Of interest – could the heat of the Mizuno device be partly or mostly nuclear… 
but also … NON-fusion and NON-weak force ?

A mass-energy value which keeps turning up in dense hydrogen cluster papers is 
630 eV. It apparently relates to energy released by a cluster of dense hydrogen 
which has become disordered. This is a measured value – not a theory. This 
value  is mentioned many times by Miley and also by Mizuno.

This is an unusually strong  value energetically for chemistry but weak for 
nuclear.  For comparison the chemical bond energy of two deuterons to each 
other is 4.5 eV and the weakest beta emission is in the few keV range. 630 eV 
would be middle ground – a very soft x-ray which few meters can detect.

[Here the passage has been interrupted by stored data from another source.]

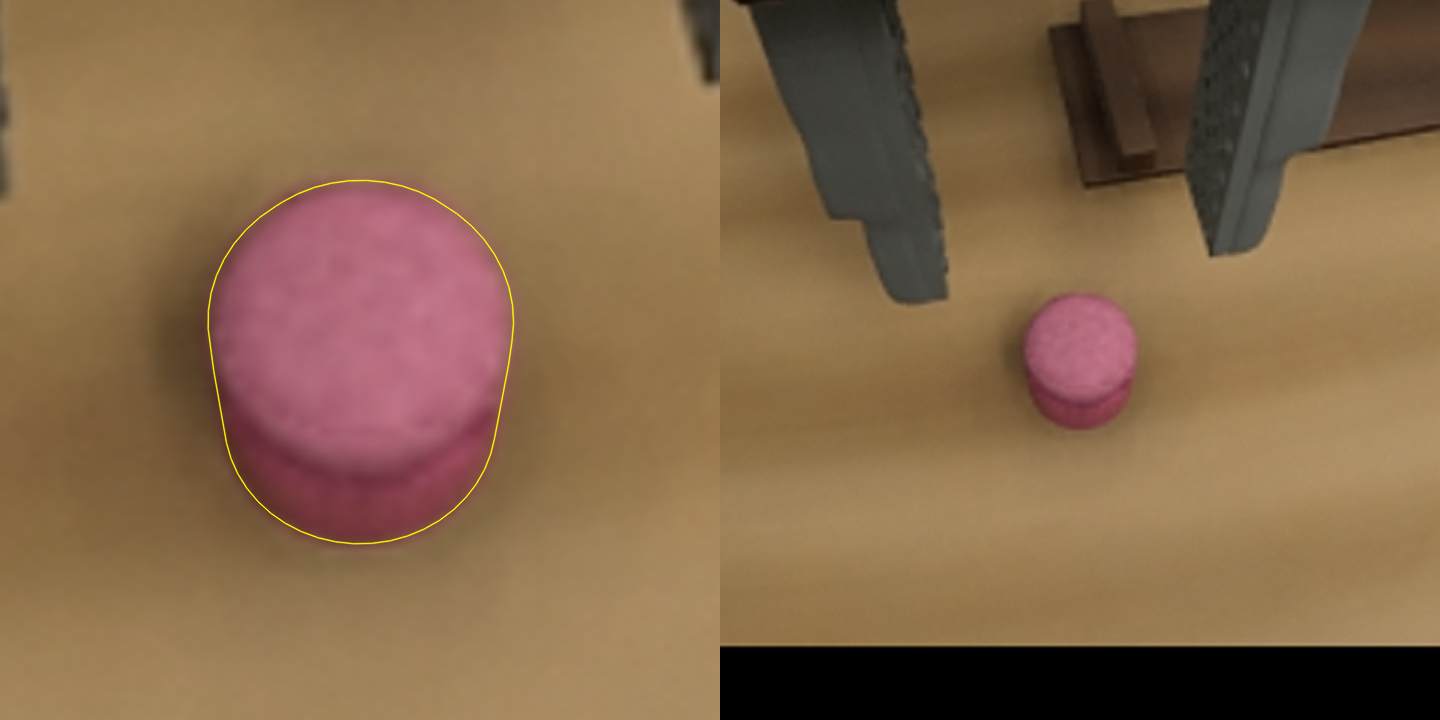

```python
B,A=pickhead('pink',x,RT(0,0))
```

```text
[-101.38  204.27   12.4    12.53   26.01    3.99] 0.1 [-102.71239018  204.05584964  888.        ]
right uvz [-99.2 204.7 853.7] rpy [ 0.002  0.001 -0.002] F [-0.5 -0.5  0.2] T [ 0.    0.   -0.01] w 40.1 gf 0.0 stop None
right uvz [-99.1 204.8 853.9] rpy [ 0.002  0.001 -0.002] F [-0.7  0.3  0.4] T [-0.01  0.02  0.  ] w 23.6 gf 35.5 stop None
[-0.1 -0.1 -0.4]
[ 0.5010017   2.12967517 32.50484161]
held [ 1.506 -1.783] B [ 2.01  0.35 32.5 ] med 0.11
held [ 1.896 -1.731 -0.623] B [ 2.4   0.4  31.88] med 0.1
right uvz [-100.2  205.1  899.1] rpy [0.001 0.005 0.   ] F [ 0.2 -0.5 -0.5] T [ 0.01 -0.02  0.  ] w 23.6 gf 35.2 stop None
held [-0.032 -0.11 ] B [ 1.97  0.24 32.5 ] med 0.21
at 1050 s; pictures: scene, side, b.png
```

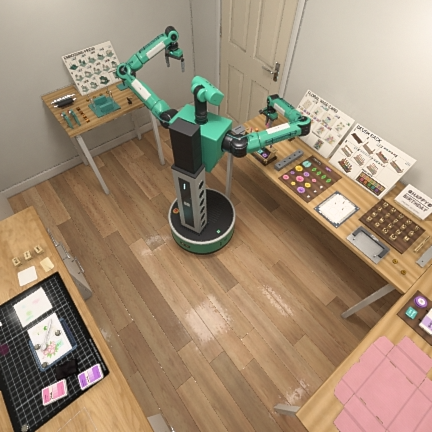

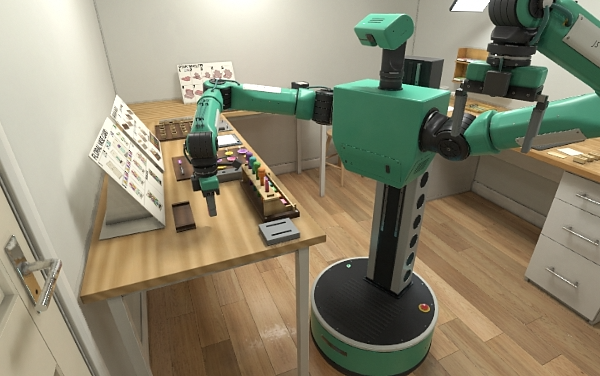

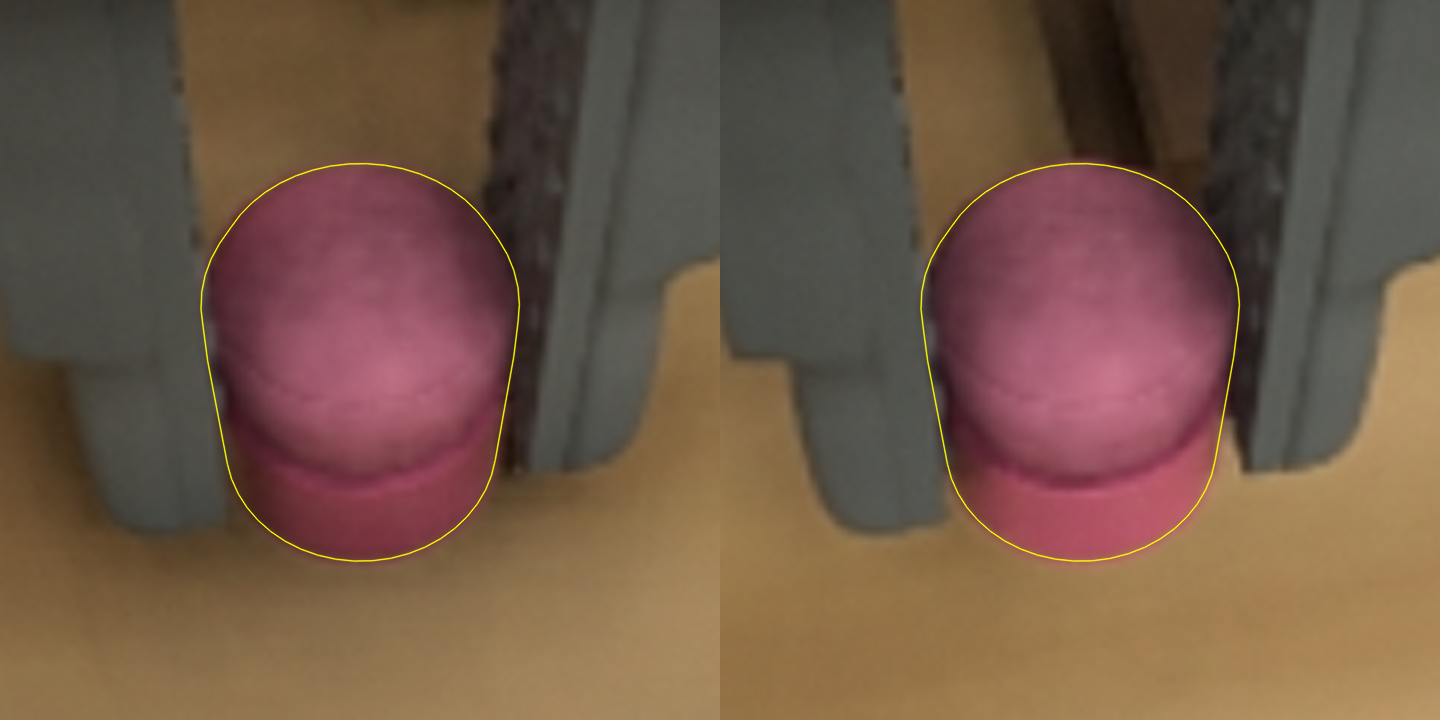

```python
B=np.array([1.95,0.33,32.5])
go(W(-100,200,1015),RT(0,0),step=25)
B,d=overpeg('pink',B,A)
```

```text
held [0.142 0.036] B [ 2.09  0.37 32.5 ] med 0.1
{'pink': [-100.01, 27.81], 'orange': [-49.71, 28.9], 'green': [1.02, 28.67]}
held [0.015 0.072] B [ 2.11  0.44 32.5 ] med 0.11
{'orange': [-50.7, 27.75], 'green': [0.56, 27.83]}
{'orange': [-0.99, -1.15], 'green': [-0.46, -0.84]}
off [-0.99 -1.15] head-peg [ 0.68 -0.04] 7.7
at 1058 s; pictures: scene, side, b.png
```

There is a Rydberg multiple at ~625 eV but it seems crazy to suggest that this 
would be a favored value for Mills’ theory as it doesn’t turn up in any of his 
papers.

The BEC cluster of deuterons which are bound to each other by a poorly 
understood mechanism are said to contain around 100 atoms by Miley’s group and 
less than that  by Holmlid who sees the structure as linear as opposed to 
globular. Apparently both seem to believe the numberof atoms  in a BEC is not 
random.

I am wondering if the common denominator between energies which are  hi-chem 
but  low-nuke has anything to do with Don Hotson’s EPO. 

Why?

The ionization potential of positronium is 6.8 eV. Hotson envisioned a 
universal background “aether” to be composed of EPOs – basically positronium in 
4 space. Presumably it would still have the same characteristic binding energy. 
Thus, In a cluster of around 100 deuterons at 2 pm separation, bound in some 
kind of stable arrangement, if about 93 of them acted as a single unit in 
decay, then possibly the result would be a single photon of this value 630 eV. 
That is a huge stretch as there is absolutely no reason to suspect that there 
could be such a favored number of atoms nor that they would act in unison.

But QM is strange and QCD is stranger. There are no satisfactory explanations 
for now - but the beauty of the recent news from Mizuno is that now - at long 
last there appears to be a justifiable expectation for finding on demand power 
at the kilowatt level without gamma radiation. 

The real clincher of the announcement is the image that has been imprinted on 
physicists everywhere - that fabulous image of the Mizuno reactor taken in from 
of a fireplace, reportedly providing winter time heat in one of the colder 
parts of Japan. An instant classic !!